Садыка обернулась и увидела рыжеволосую хатун, мило беседовавшую с другими джарийе. Она притворно улыбалась и что-то рассказывала им на ломанном турецком. Казалось, что скорбь и ненависть покинули её сердце, но иллюзия пропала, стоило лишь взглядам двоих девушек столкнуться. Вивьен смотрела на Катрин-Антуанет с такой злобой, что все сомнения развеялись — даже здесь она жизни не даст своему врагу. Их взгляды встретились лишь на мгновенье, и уже спустя долю секунды возлюбленная Амараля вернулась к беседе. Венгерка села ближе к калфе, чтобы сказать своё главное напутствие, которое Башира пронесёт в уме до конца своих дней: «Смелыми возгласами и правдой ты не добьёшься цели, лишь накличешь на себя беду и наживёшь врагов. Отойди в тень, стань такой, как они, слейся с толпой, чтобы в нужный момент нанести удар в спину. Тебя насильно обратили в ислам, так повторяй устами шахаду, а в уме держи „Pater Noster“. Никому не нужно знать, что у тебя в душе, пусть оно станет твоим скрытым источником силы.»

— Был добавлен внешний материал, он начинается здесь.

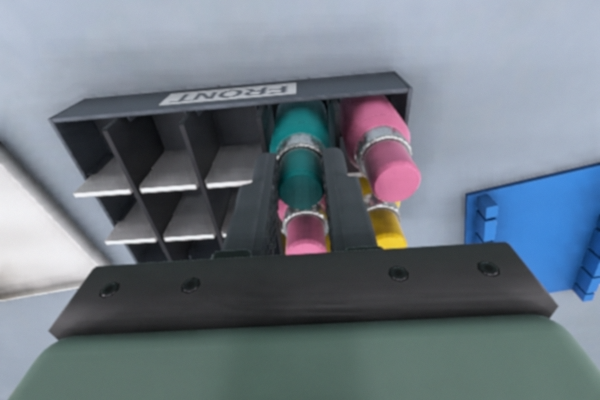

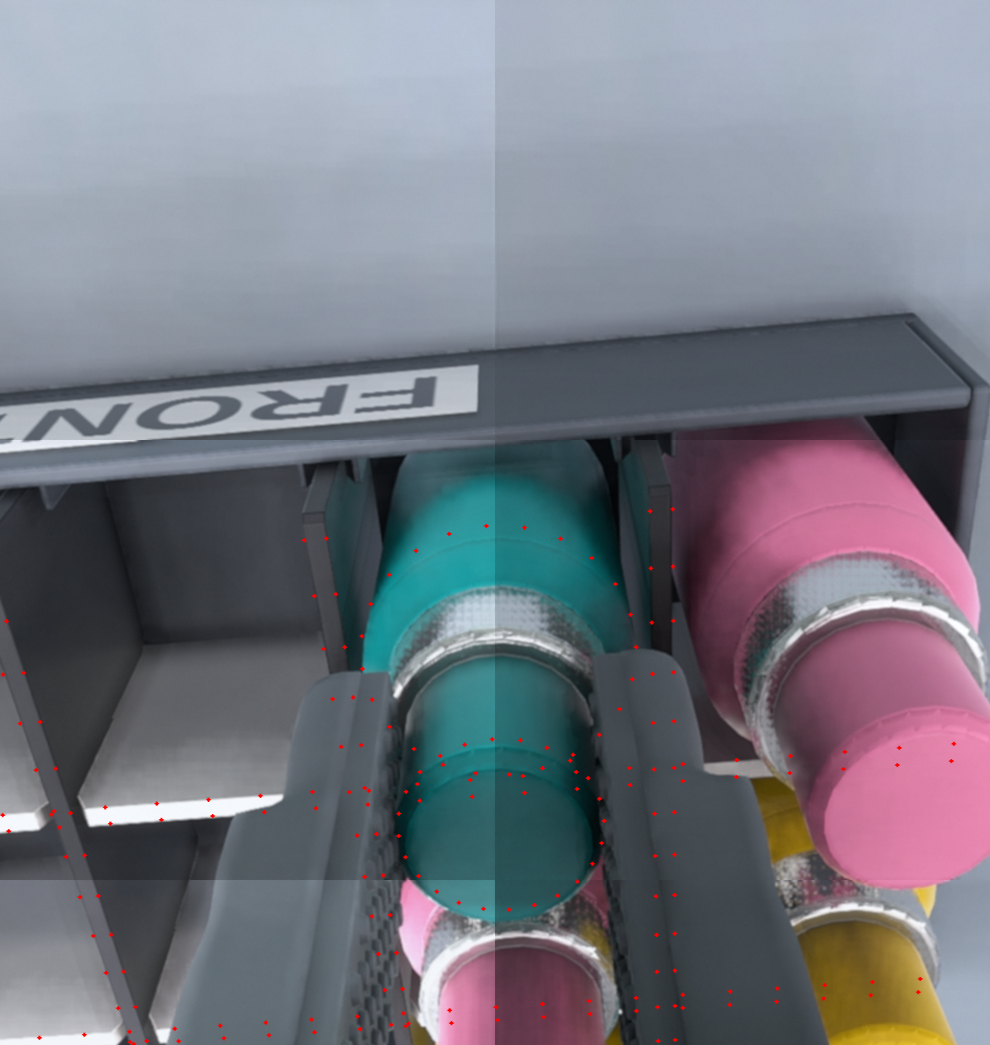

Тогда Катрин ничего не ответила, лишь задумчиво смотрела куда-то вдаль, обдумывая мудрый совет. Он шёл вразрез со всеми принципами, которыми госпитальерка так гордилась всю свою жизнь, и она поняла, как сильно заблуждалась. Лицемерие — не порок, а оружие.
*
— Башира, — окликнула госпитальерку Нигяр. — Собирай свои вещи. Ты переезжаешь в покои Хюррем Султан.
— Что? Зачем?
— Не задавай лишних вопросов, хатун, а делай, что говорят, — зеленоглазая калфа подбадривающе улыбнулась. — Наша госпожа выбрала тебя и ещё двоих девушек из Родоса себе в услужение.
На лице Катрин мелькнуло отвращение от одной мысли об этом, но она быстро изобразила наигранную радость.
— Прошу, скажи… кого ещё?
— Дианту-хатун и, — она задумалась, пытаясь вспомнить имя ещё одной, — ту, рыжеволосую… как же её зовут.?
— Вивьен, — госпитальерка озвучила свои худшие опасения. Страшнее служения этой рыжеволосой славянской женщине было лишь служение вместе с такой подлой предательницей.
— Да, она!
— Я поняла. Мне нужно закончить уборку в ташлыке, — Башира тут же принялась за работу, а Нигяр понимающе кивнула и ушла. Она выиграла немного времени, чтобы придумать, что делать дальше. Помимо личной неприязни были и объективные причины — джарийе, давно бывшие в гареме, рассказывали о том, как велика ревность султанши: рука её не дрогнула даже перед отравлением единственной подруги. Очевидно, что Хюррем желала держать подле себя самых, по её мнению, необыкновенных хатун, контролировать каждый их шаг, и в случае чего — вовремя избавиться.